Да полноте, живая ли она вообще? Может, помереть успела, да не заметила как? А вокруг не останки славного города Ир-на-Льене, а тот самый Хаос, с которым так любила сравнивать родной «приёмник».
— Обратно отправить? — деловито поинтересовалась круглая стриженная почти под ноль голова, незнамо откуда перед глазами появившаяся.
Дира не сразу и сообразила, что это вовсе никакой не демон, а вполне реальный доктор Нейрор перед ней на корточки присел.
— К-куда? — проквакала Кассел.
— В столицу, — с яростной любезностью пояснил главврач.
— Нет, не надо…
— А не надо, так засунь свои истерики себе же в задницу и вали работать, — рявкнул главный. Дёрнул за плечо так, что сустав хрустнул. Да ещё и толкнул, почти швырнул между палатками. — Вперёд, доктор, пациенты ждут!

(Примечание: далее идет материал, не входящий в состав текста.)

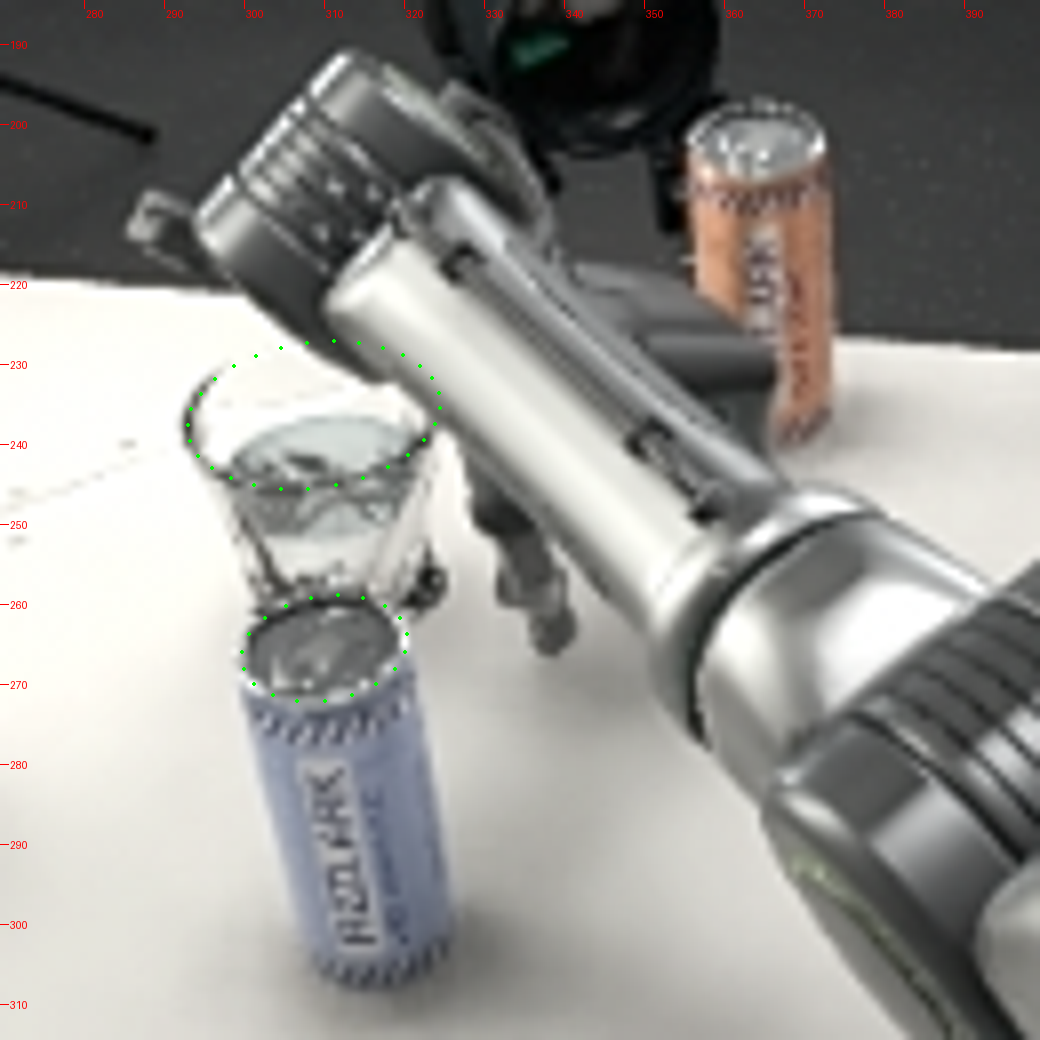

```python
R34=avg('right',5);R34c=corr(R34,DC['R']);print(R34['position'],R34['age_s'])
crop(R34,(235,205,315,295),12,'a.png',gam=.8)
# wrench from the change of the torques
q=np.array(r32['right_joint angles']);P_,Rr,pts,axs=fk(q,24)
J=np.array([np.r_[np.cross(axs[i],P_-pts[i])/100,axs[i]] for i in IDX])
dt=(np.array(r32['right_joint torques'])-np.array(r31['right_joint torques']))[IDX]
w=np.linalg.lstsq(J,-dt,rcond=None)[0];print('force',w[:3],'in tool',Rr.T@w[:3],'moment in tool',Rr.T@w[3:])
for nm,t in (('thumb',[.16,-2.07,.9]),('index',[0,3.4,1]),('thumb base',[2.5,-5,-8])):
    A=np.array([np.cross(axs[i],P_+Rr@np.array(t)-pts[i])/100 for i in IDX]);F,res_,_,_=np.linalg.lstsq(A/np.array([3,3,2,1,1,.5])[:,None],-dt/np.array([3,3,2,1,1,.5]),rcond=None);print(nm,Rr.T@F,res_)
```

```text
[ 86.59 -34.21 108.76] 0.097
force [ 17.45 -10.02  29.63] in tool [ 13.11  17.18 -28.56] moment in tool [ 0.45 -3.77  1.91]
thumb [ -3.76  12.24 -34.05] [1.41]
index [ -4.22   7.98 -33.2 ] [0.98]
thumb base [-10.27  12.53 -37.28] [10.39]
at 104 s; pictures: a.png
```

Это точно. Кто-то ведь ещё ждёт. Всё-таки не все померли. И она живая пока.
Воздух ещё пах пылью и гораздо сильнее тем, что всё ещё на пустыре оставалось. Но последние дни выдались холодными — с гор дохнуло ледяным ветром. Да и к ночи подморозило, земля настоящим инеем подёрнулась. Поэтому запахи притупились, сделались незначительными, уступив место почти предновогодней свежести.

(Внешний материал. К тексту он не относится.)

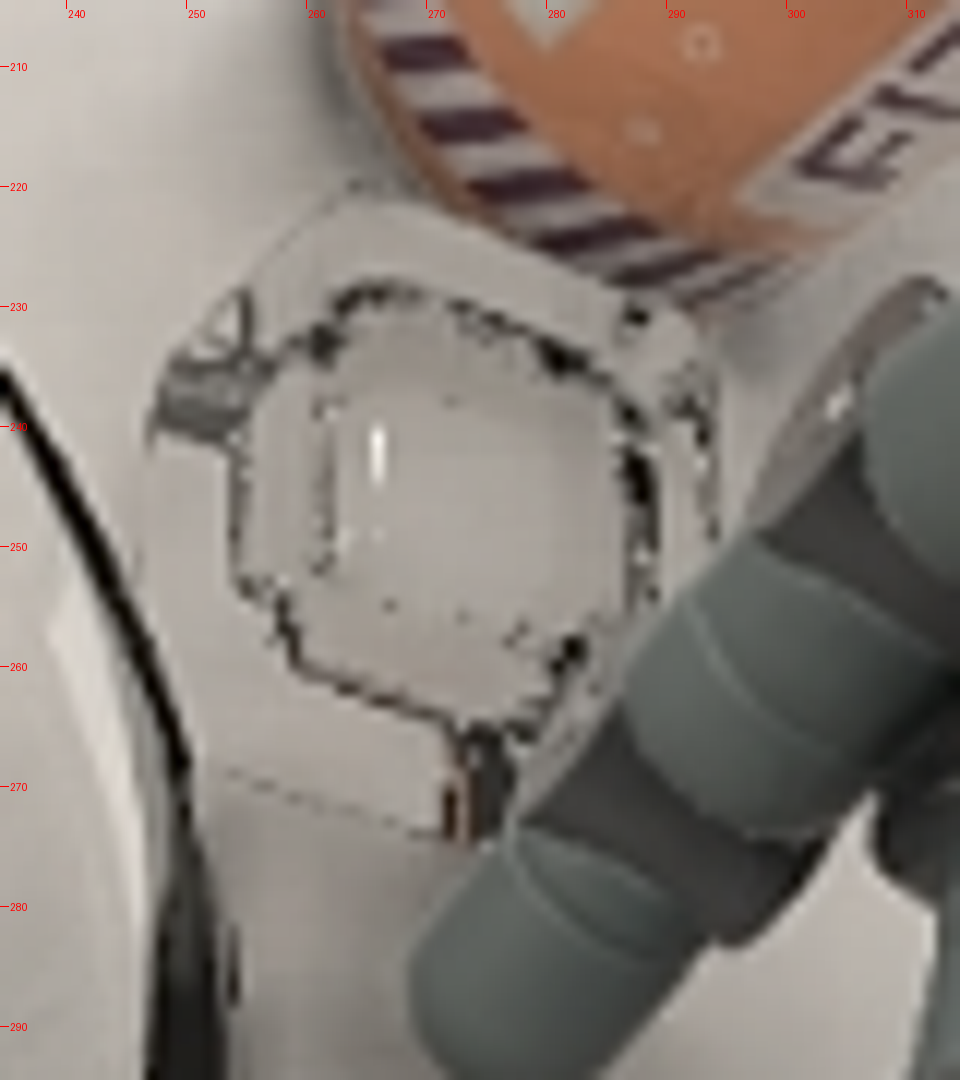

Тихо. Лишь перебрехиваются, как шавки деревенские, поисковые ящеры. Тоже отдыхают. Сегодня и вчера их по завалам уже просто так таскали, без энтузиазма и настойчивости. Последнего живого четыре дня назад достали, да и то можно чудом считать. Шансы ещё кого-то найти даже и не нулевые, а минусовые, вот и оставили поисковиков в покое.
Безлюдно. Последнего больного утренним транспортом отправили, у солдат свой лагерь — в низине, отсюда не видно. Да и выживших наконец-то эвакуировали. Остались самые упёртые. Но и они куда-то убрели.
Темно. В лазарете все огни потушили, только в операционной палатке светляком теплится лампа, да и та масляная. Устали врачи от яркого освещения, интимности душа жаждет. Впереди, за гребнем холма, висят, подсвечивая горизонт синим, магические шары, расчерчивающие квадраты для разбора завалов. Но и они выглядят не техническими, а вполне себе романтическими — вроде огромных светляков.
И звёзды, и луна. Ночь. Цикад не хватает, они были бы очень к месту. Только холодно.
Дира поёжилась, плотнее запахивая полы куртки — незнамо чьей, размеров на пять большей, чем надо и чуть пахнущей мужским одеколоном, потом. Сидеть не слишком комфортно, пятая точка мгновенно затекла на твёрдой земле и заледенела. А уходить не хочется. В голове шумит не столько от спирта — ну что она там выпила? Полчашки, да и то водой разведённого — сколько от привычной усталости, не прошедшей даже после суточного сна. Но шум казался приятным. И синие светляки фонарей в глазах двоились ненавязчиво, лукаво.
— Сидишь? — поинтересовался Нейрор, по своему обыкновению обнаруженный рядом совершенно неожиданно.
— Сижу, — буркнула Дира в меховой ворот куртки, глядя на главного снизу вверх.